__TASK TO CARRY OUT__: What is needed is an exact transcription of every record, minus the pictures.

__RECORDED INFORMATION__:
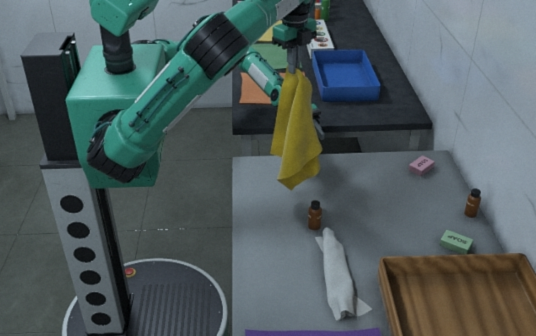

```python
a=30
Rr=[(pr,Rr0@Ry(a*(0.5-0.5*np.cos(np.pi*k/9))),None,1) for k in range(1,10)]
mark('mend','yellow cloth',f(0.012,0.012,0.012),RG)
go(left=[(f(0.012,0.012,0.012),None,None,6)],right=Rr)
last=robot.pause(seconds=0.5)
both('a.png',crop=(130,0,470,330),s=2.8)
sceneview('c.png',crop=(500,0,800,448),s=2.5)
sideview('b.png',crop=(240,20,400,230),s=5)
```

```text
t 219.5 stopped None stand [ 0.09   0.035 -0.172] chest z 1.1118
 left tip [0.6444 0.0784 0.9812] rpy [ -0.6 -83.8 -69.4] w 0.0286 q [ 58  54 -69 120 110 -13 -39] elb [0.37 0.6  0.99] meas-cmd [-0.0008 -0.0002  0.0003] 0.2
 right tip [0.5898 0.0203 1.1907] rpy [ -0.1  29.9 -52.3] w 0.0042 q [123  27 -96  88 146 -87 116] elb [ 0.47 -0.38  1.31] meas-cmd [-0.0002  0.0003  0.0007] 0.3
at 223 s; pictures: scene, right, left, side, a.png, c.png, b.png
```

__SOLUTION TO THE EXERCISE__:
```python
a=30
Rr=[(pr,Rr0@Ry(a*(0.5-0.5*np.cos(np.pi*k/9))),None,1) for k in range(1,10)]
mark('mend','yellow cloth',f(0.012,0.012,0.012),RG)
go(left=[(f(0.012,0.012,0.012),None,None,6)],right=Rr)
last=robot.pause(seconds=0.5)
both('a.png',crop=(130,0,470,330),s=2.8)
sceneview('c.png',crop=(500,0,800,448),s=2.5)
sideview('b.png',crop=(240,20,400,230),s=5)
```

```text
t 219.5 stopped None stand [ 0.09   0.035 -0.172] chest z 1.1118
 left tip [0.6444 0.0784 0.9812] rpy [ -0.6 -83.8 -69.4] w 0.0286 q [ 58  54 -69 120 110 -13 -39] elb [0.37 0.6  0.99] meas-cmd [-0.0008 -0.0002  0.0003] 0.2
 right tip [0.5898 0.0203 1.1907] rpy [ -0.1  29.9 -52.3] w 0.0042 q [123  27 -96  88 146 -87 116] elb [ 0.47 -0.38  1.31] meas-cmd [-0.0002  0.0003  0.0007] 0.3
at 223 s; pictures: scene, right, left, side, a.png, c.png, b.png
```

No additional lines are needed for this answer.